New Pea Ridge Connector Road now open in Santa Rosa County
Motorists in central Santa Rosa County now have another north-south route available. On Wednesday, the Board of County Commissioners hosted a ribbon-cutting ceremony for the new Pea Ridge Connector Road between Milton and Pace and then opened it to traffic.
“Our county staff is expecting somewhere between the tune of 5,000 to 8,000 vehicles a day once everybody gets used to it,” said District 1 Commissioner Sam Parker in reference to the amount of traffic projected for the new road, connecting Highway 90 with Hamilton Bridge Road.
The connector, which is in Parker’s district, is the first new four-lane, divided highway in the county in three decades.
It runs parallel to and was designed to help alleviate congestion on other north-south roadways such as Woodbine Road, Chumuckla Highway, and West Spencer Field Road.
Parker says the new 2-mile stretch of roadway will go a long way toward addressing current growth and opens the door to future growth in the county.
“At the end of day, development feeds thousands of families, and our community depend on every day the construction industry, depend on growing commercial businesses,” he declared. “So, I don’t see it as a negative at all.
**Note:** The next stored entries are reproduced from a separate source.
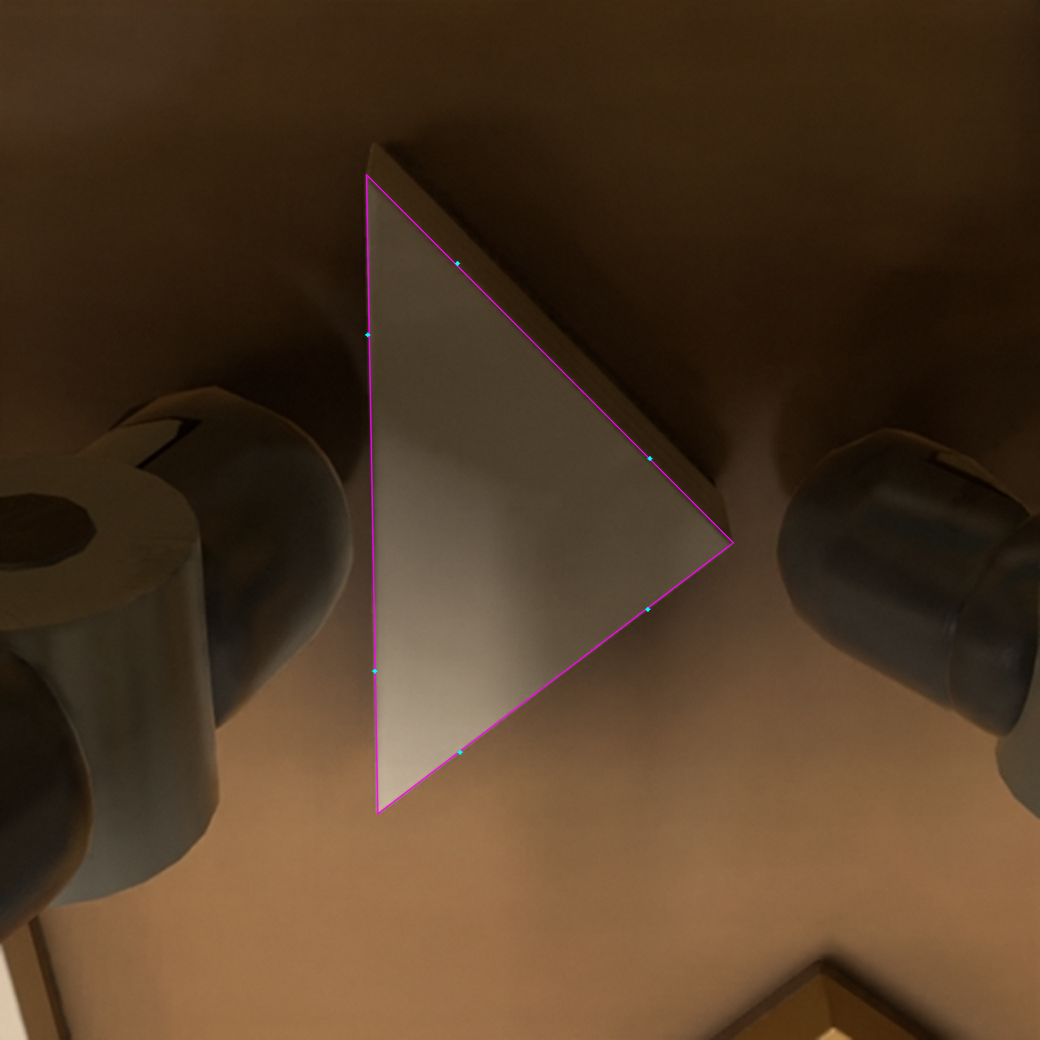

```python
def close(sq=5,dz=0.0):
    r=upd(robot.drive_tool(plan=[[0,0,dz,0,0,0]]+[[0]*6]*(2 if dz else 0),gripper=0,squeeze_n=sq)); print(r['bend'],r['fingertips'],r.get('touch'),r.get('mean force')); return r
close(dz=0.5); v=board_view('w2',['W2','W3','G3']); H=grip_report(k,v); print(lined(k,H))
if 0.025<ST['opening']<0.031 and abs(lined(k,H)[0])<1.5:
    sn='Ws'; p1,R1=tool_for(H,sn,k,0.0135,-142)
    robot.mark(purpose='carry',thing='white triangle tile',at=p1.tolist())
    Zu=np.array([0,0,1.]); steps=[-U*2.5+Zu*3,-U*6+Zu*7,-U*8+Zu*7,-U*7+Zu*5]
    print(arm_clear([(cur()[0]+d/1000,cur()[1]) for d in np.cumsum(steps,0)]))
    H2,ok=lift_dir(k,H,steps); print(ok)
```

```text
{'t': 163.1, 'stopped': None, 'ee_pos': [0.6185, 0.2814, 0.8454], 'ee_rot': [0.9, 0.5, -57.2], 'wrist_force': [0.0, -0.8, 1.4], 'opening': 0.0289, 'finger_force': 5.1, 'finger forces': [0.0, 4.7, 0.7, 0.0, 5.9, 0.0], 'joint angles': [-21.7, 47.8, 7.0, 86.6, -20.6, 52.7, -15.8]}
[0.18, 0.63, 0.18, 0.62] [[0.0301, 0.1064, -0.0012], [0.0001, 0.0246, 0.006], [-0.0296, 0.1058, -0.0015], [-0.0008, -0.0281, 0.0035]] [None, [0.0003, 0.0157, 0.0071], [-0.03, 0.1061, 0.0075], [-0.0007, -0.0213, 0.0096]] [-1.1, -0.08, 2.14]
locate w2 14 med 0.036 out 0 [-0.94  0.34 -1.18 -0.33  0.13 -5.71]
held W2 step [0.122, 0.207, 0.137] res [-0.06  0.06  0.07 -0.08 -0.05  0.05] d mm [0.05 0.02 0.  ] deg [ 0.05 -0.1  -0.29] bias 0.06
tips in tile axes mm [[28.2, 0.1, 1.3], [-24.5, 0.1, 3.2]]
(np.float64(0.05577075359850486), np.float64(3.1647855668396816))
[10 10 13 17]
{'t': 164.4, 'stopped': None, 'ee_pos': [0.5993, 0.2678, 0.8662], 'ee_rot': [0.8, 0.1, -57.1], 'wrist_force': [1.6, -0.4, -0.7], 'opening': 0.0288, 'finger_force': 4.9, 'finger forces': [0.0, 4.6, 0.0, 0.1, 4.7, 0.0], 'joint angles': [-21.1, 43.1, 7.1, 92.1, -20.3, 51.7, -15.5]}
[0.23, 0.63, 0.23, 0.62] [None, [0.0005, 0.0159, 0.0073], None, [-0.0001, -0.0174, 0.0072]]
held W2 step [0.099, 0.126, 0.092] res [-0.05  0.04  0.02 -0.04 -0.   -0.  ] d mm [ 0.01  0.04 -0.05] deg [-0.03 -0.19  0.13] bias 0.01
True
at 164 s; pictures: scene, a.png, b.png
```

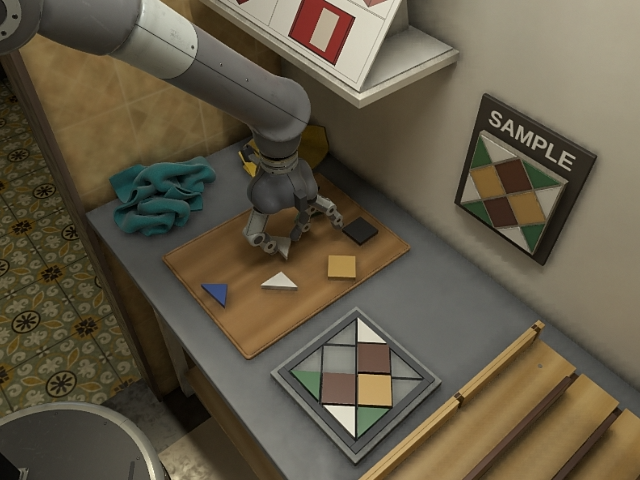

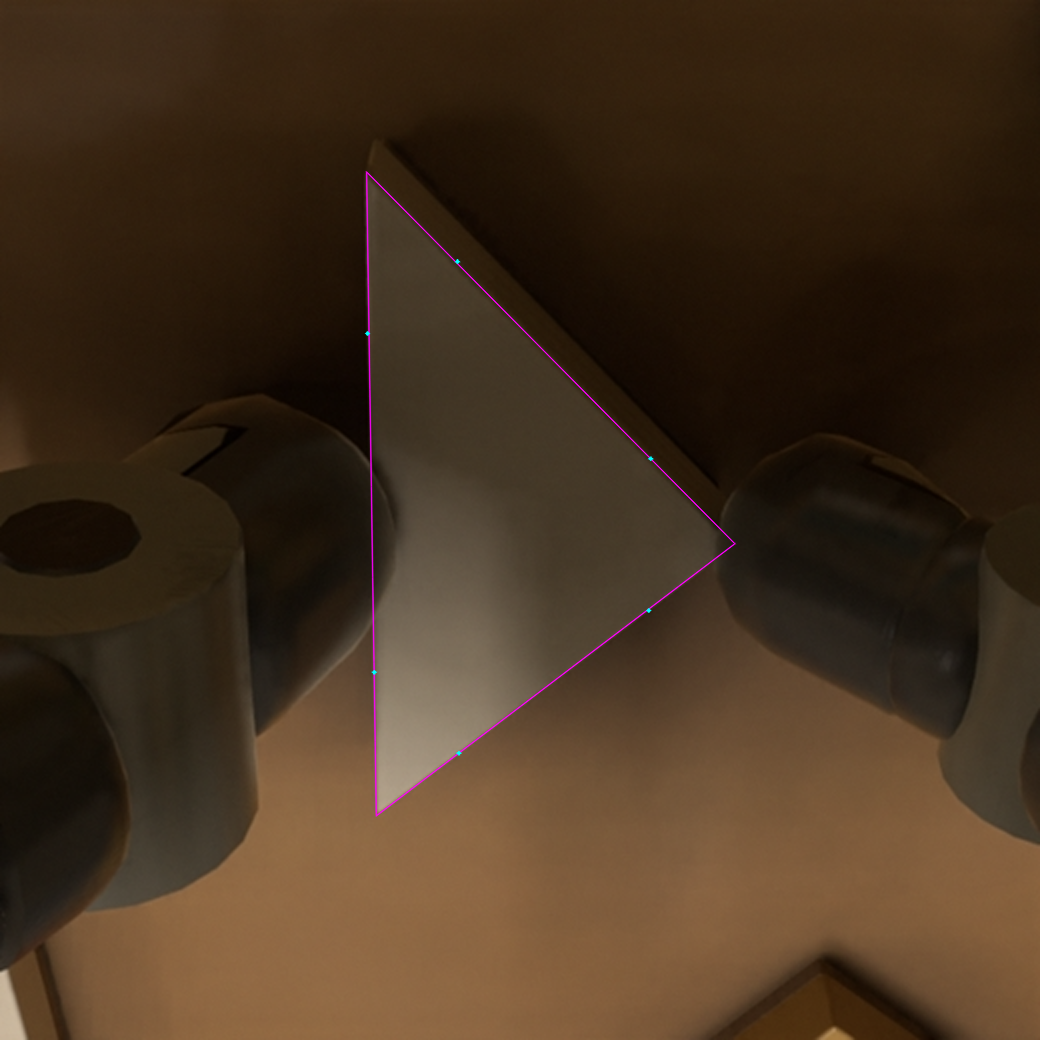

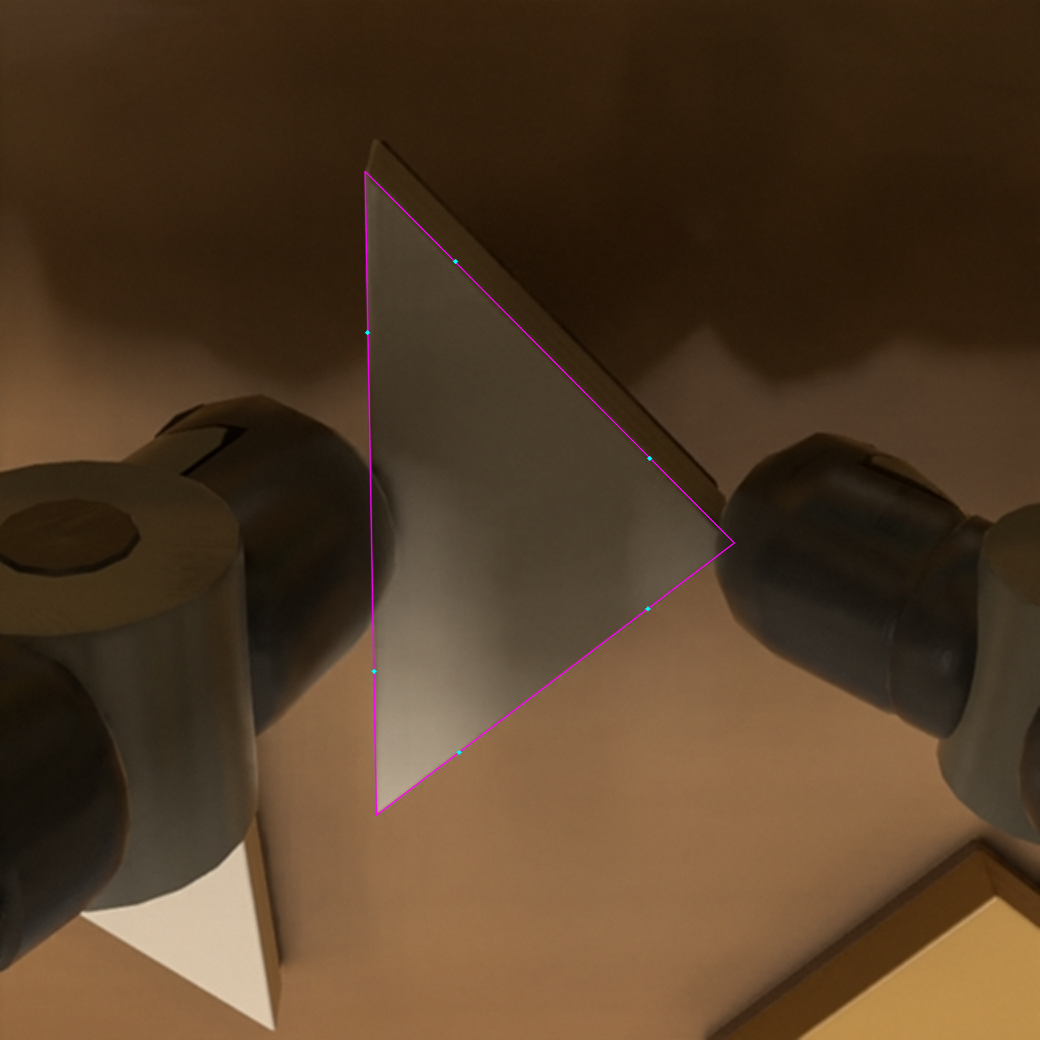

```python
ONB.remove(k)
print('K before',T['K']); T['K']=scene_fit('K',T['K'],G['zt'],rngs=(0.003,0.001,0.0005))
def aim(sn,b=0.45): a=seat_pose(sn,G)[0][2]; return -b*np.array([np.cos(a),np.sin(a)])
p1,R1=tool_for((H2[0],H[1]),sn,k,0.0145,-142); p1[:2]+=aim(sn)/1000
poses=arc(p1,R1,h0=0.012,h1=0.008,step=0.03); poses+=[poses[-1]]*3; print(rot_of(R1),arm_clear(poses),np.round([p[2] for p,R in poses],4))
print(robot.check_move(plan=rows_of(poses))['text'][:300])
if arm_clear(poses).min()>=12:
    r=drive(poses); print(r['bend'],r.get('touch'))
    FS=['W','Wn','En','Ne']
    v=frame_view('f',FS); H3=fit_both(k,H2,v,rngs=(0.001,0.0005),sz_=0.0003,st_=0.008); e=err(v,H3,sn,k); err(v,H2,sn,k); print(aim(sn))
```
I see it as something where this is the county’s time to step up and give infrastructure that’s commiserate with that development.”
Parker pointed out that the Santa Rosa County School Board owns property on the new Pea Ridge Connector Road and suggested that it might one day be the location of a new school. In the meantime, it will help the district with more efficient bus routes.
Already, it has proven to be a boost to public safety, according to Chief Robbie Whitfield of the Pace Fire Rescue District.
“On Monday of this week, we ran a cardiac arrest to the 5300 block of Madison Avenue. If you go down here and take a left and another right you’re on Madison Ave.,” said Whitfield, noting that his truck from the recently constructed Pea Ridge Fire Station arrived on scene surprisingly fast, twice as fast as it would have been able to using two previously available routes that were much longer.
“So, I called them and said, ‘Where were ya’ll at?’ They said, “Well, we’re gonna confess, we used the new road,” Whitfield shared, applauding their move. “To give you an example of the difference, 6.6 miles, 7.3, 3.1. So, that’s going to improve our response time for all of us. So, if our citizens are calling for help, we can get there quicker.”
In addition to four lanes of traffic, the $11 million project includes both bike lanes and sidewalks. Also, about mid-way, there’s a round-about, that will help to control speed on the roadway.
Barbara and Kermit Groat, a military veteran, live in the nearby Santa Villa neighborhood.
“We’re very happy. We’ve been watching this being built,” said Barbara Groat. “It will be faster, less traffic and we’re looking forward to getting on our bikes and riding the bike trail.”
The Pea Ridge Connector project was first identified as a need over 20 years ago and has been included in the Florida-Alabama 2045 Long Range Transportation Plan (LRTP).
Commissioner Parker said this is just the beginning, “Phase one of what has been identified in that long range plan of a corridor that can truly connect Highway 90 to the northern part of our community, to at least Willard Norris Road (CR 191) that we’ve been hearing about for decades.”